久而久之,传闻四起。什么‘西侧施工出事故闹出过人命’,什么‘有人从西站台卧轨轻生’,还有‘年轻妈妈在西侧电梯上被人抢了孩子’之类的都市传说甚嚣尘上。不仅孩子们口耳相传,就连大人们每次进站,在东侧长椅候车时,也会聊得兴起,仿佛在现场一样。
于是,千万不能越过大厅中央的那条线,成了大家心中约定俗成的规矩。
烈日炎炎,高考前几日出成绩,大街小巷都在为十年寒窗熬出头的孩子们祝贺,这几日火车站的人也多了起来。多半是兴高采烈的父母,带着孩子,轻装简行,准备去游山玩水好好放松。
“诶,听说今年省状元又是咱灵兴的姑娘。”
“是嘛,可是我好像听说那家人是在省城念的书,不是在咱灵兴一高念的啊。”
车站里两个值班的工作人员目送高铁飞驰而过,小声聊着。
“可怎么说,也是咱灵兴这水土好,才能有这好苗,你说是不?”
“诶,是是,是这理儿。”
那家人的确是在省城念的高中。毕竟省城这两年发展快,师资也优越许多。父母在省城租房子陪读,女儿上学,夫妻二人盘了一家店,男的理发,女的帮忙打下手。辛辛苦苦十几年,总算一朝熬出头。
拿到录取通知书后,一家人热泪盈眶的,抱在一起,在租的小房子里,开开心心的吃了一顿豪华晚餐。他们决定明天先回灵兴,男人的母亲还在灵兴市,老人家近几年身体不太好,一家人归心似箭,想早些把好消息告诉她老人家。

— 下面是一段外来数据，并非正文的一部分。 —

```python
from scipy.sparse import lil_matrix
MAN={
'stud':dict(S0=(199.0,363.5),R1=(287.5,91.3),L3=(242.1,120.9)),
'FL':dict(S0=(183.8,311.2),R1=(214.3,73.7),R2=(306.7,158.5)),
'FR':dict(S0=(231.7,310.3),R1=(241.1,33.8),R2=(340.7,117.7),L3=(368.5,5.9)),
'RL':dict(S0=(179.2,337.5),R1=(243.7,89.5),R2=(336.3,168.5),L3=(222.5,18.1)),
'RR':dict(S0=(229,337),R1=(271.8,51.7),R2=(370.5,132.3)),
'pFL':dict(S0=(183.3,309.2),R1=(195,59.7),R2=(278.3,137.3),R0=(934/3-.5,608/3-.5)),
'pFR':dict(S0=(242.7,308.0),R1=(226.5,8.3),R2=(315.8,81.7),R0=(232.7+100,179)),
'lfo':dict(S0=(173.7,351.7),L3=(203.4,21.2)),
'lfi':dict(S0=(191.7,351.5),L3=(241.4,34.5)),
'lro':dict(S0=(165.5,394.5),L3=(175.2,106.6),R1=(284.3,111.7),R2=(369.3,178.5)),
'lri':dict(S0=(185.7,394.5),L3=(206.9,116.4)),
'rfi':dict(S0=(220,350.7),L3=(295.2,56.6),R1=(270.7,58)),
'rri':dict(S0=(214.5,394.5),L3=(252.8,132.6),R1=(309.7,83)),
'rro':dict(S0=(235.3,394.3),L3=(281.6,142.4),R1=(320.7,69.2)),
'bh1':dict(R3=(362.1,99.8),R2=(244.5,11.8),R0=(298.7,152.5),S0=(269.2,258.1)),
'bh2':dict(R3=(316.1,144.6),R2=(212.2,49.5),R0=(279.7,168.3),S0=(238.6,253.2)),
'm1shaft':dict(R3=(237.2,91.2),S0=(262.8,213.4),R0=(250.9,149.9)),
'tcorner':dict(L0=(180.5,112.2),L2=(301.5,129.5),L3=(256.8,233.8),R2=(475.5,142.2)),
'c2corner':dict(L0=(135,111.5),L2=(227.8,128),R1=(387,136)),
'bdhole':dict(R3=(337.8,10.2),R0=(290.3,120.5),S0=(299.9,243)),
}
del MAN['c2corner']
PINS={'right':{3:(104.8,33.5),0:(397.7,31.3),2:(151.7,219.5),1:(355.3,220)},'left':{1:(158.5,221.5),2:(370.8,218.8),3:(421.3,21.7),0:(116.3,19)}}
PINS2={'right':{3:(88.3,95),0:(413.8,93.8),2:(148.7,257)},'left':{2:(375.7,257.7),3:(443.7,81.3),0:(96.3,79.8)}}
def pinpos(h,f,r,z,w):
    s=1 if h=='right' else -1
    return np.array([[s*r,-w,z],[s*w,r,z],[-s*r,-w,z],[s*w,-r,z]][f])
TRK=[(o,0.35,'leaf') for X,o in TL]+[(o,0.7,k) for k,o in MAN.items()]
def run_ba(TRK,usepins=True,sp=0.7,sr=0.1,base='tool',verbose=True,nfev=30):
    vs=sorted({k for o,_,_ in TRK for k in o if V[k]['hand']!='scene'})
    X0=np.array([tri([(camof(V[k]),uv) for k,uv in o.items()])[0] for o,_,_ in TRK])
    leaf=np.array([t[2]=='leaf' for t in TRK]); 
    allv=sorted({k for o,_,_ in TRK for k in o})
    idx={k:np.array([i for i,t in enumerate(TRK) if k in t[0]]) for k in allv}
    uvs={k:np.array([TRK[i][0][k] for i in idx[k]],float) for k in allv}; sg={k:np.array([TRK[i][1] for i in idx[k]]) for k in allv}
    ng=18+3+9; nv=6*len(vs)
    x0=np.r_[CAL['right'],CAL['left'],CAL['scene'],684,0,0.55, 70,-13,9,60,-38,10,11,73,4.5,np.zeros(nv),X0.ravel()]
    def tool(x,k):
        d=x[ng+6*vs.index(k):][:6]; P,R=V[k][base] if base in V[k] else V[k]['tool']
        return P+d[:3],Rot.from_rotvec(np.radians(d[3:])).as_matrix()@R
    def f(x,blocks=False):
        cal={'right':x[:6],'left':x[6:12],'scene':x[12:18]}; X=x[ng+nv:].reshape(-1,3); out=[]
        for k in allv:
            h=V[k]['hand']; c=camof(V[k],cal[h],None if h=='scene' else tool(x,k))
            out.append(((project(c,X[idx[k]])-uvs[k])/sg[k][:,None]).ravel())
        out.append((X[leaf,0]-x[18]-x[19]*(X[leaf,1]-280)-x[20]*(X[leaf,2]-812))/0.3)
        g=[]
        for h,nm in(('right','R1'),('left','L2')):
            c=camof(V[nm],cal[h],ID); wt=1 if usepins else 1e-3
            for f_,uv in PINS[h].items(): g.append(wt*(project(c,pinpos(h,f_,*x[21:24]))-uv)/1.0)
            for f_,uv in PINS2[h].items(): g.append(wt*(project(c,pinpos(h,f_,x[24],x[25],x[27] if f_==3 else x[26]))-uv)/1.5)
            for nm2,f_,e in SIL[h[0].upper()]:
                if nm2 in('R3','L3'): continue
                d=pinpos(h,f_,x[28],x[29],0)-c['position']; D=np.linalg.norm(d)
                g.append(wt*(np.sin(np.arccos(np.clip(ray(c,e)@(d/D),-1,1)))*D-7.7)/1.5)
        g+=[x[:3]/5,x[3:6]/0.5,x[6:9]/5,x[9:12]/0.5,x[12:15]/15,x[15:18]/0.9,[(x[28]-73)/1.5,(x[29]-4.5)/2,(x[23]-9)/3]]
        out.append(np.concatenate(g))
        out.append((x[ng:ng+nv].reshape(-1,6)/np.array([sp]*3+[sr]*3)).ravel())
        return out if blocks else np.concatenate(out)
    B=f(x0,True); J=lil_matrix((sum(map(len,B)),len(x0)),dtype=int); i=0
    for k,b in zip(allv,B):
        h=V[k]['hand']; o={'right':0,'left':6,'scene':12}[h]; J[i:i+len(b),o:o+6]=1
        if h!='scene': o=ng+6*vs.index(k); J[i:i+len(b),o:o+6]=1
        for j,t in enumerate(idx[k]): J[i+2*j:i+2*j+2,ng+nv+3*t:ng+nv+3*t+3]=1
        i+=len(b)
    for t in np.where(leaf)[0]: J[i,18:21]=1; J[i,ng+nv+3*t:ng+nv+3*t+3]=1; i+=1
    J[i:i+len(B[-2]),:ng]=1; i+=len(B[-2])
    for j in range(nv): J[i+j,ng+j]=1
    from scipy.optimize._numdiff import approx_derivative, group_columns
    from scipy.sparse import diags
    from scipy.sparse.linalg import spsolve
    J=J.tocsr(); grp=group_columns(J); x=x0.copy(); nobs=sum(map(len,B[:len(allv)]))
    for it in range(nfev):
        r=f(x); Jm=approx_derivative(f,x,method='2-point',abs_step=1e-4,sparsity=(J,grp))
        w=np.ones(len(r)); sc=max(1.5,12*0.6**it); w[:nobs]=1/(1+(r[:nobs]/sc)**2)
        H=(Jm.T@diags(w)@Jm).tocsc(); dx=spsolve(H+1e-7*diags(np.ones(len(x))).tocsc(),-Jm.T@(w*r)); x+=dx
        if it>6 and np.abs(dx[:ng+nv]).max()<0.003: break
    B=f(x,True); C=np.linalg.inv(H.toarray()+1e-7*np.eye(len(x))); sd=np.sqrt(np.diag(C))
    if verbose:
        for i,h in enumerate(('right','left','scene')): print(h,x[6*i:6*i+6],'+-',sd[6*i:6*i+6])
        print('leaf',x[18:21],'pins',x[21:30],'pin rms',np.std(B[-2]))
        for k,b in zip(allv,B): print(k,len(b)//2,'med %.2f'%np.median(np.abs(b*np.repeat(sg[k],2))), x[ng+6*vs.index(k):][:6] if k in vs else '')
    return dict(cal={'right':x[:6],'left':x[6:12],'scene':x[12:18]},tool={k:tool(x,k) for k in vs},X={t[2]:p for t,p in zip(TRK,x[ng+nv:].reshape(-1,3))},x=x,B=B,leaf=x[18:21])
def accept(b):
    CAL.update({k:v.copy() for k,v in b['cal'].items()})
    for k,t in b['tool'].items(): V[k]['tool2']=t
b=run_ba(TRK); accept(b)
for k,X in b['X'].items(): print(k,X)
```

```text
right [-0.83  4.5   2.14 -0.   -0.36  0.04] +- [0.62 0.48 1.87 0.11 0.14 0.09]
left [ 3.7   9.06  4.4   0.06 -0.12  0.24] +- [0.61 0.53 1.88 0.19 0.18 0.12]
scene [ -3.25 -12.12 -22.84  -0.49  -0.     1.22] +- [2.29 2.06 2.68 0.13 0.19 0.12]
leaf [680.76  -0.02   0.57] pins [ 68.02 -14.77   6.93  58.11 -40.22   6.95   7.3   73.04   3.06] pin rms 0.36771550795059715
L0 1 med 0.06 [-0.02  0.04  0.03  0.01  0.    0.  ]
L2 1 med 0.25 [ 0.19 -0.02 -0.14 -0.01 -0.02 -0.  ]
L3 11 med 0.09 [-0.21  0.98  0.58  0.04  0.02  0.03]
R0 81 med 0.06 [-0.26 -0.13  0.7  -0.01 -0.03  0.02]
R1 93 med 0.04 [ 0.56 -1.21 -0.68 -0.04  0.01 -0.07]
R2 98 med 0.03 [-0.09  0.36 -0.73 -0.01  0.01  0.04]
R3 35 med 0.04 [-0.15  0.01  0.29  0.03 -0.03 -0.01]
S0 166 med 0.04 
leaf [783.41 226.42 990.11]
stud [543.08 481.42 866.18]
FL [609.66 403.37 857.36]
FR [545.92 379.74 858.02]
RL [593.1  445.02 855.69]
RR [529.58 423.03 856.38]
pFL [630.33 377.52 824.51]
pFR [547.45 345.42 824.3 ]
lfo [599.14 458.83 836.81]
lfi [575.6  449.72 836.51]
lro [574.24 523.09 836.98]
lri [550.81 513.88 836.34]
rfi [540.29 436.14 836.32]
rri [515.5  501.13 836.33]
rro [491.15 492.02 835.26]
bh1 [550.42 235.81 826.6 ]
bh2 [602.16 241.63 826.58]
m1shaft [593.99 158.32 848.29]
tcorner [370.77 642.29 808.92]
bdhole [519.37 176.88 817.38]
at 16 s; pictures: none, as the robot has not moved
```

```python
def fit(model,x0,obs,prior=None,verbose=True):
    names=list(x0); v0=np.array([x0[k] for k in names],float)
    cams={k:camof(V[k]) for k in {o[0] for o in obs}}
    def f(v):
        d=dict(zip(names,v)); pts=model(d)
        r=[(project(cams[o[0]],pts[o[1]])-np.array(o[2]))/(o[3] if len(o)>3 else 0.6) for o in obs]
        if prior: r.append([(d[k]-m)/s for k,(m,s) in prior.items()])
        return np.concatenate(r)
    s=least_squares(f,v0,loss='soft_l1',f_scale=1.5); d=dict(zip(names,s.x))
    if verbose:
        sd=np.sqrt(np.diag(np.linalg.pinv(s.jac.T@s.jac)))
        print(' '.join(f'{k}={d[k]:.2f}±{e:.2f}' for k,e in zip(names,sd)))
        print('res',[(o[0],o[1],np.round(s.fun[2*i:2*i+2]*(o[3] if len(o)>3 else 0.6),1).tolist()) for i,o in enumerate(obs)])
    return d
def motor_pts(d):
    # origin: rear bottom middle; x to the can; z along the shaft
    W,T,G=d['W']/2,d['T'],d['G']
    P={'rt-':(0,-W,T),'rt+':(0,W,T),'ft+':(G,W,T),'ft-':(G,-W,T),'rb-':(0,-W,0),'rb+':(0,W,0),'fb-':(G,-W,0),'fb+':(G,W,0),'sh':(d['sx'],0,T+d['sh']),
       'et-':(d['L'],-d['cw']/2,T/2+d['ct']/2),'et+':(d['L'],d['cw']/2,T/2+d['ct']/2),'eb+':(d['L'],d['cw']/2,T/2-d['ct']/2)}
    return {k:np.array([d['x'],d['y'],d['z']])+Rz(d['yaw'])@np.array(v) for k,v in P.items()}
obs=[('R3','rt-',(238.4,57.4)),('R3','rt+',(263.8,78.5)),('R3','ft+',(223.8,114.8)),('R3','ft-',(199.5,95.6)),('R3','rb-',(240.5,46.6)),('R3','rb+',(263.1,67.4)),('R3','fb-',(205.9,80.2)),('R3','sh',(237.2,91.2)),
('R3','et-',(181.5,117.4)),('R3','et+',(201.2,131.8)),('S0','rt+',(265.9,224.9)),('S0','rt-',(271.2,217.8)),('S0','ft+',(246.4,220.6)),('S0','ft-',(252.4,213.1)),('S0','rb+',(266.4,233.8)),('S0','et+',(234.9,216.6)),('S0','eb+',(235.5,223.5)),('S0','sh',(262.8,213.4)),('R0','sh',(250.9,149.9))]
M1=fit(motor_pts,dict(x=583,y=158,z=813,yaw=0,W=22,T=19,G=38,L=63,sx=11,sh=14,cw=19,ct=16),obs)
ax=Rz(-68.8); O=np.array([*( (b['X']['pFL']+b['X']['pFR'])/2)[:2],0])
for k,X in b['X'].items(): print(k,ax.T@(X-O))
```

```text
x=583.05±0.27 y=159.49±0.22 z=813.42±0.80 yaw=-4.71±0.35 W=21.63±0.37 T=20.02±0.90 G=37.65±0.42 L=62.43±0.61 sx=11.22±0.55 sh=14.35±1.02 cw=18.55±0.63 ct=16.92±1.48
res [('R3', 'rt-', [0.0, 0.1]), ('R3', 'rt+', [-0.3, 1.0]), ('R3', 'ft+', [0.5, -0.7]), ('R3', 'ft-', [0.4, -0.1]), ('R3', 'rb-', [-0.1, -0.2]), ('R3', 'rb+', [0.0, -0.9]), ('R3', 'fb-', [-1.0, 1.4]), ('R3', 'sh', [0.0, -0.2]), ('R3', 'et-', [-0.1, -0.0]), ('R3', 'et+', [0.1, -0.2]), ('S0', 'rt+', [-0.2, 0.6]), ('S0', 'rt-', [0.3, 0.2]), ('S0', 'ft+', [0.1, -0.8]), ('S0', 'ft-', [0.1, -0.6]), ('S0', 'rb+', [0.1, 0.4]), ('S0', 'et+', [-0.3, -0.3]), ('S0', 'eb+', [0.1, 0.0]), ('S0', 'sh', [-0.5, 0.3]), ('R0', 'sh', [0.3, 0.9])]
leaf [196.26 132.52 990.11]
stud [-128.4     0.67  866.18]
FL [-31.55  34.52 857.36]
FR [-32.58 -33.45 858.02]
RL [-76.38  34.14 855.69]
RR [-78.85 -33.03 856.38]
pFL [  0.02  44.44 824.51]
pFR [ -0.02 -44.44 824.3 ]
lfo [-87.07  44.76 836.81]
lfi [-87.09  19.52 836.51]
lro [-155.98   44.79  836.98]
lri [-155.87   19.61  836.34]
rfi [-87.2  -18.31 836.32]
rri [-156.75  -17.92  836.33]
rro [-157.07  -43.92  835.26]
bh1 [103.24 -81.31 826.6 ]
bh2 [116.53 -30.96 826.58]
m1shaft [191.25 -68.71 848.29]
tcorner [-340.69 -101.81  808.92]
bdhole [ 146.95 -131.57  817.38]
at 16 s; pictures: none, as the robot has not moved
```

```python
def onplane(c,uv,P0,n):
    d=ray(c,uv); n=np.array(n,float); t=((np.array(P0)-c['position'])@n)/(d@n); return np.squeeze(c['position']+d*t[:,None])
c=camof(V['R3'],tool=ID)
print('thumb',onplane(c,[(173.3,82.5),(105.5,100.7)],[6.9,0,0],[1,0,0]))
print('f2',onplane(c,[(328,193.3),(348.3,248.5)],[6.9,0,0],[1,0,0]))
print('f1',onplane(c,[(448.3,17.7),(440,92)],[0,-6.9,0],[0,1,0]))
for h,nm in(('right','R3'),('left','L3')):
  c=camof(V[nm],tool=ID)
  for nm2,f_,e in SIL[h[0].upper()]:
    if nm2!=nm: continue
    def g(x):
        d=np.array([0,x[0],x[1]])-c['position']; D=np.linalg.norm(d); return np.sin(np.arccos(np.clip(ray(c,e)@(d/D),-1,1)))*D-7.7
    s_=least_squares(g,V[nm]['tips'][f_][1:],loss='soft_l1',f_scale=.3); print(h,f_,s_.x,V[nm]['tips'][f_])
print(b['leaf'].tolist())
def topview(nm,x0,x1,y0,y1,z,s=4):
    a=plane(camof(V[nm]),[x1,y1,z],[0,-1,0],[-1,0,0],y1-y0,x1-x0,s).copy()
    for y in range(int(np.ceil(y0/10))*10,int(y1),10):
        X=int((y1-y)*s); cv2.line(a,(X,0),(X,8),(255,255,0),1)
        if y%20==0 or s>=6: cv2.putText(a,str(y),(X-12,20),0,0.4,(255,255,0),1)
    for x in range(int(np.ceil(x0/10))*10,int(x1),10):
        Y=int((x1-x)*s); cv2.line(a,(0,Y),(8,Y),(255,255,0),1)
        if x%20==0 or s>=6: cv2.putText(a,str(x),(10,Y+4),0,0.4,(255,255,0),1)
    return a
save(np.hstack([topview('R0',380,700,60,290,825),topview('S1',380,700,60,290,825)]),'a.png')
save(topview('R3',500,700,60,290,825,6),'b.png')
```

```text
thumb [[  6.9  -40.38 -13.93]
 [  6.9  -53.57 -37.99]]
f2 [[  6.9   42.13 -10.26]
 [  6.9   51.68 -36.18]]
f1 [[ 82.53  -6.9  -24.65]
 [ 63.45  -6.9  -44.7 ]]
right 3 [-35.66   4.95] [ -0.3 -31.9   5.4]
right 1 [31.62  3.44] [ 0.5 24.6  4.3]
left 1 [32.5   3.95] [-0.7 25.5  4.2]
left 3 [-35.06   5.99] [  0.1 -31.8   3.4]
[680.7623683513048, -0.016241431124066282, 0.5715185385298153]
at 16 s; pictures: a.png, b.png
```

第二天,他们收拾好行李,跟租了三年的房子告别。妈妈嘱咐女儿收好录取通知书,一家人坐最早的一班高铁,很快就回了老家。
“一会儿下火车,你先去大厅找奶奶,昨天你爸给奶奶打了电话,这会奶奶应该会在大厅接我们。”
妈妈让孩子背着书包先下火车去大厅,别让奶奶等着急,他们行李太多,只能跟着人流慢慢走。
女孩点点头,一想到几年未见的奶奶,满脸笑容。
她长的小,从人群的缝隙中挤出去,几年未见,家乡的气息还是那般安宁。她冲出人群,走出站台,看到阳光铺洒在明亮的大厅里,就连空气中的尘埃也随着一起舞蹈。
她一眼就看了奶奶,头发更白了些,但精神很好,手里拿一根拐杖。
坐在西侧的长椅上,正笑眯眯的看着她。
女孩开心的跑过去,身披金色铠甲,在周围人的惊恐和议论中,跨过那条不存在的线。
“奶奶,我考上了!”
一时间,大厅里其他人都没了声音,停下动作,睁大眼睛看向西侧。只有女孩清脆的笑声回荡在大厅里,她有些不好意思,自己喊得太大声,只好尴尬的对奶奶吐舌头,奶奶毫不在意,笑着摸摸她的头。
沉默突然笼罩大厅,女孩疑惑的看向仿佛按下暂停键的大厅东侧,那些人一动不动,都望向这边。
求学在外,女孩哪里知道灵兴火车站的秘密。
她突然看到一个男人从身边跑过去,冲向对面一个小男孩。女孩心里疑惑,刚才她身边明明没人,但她没多想,怕那男人是拐卖孩子的坏人,也冲过去想要拦住他。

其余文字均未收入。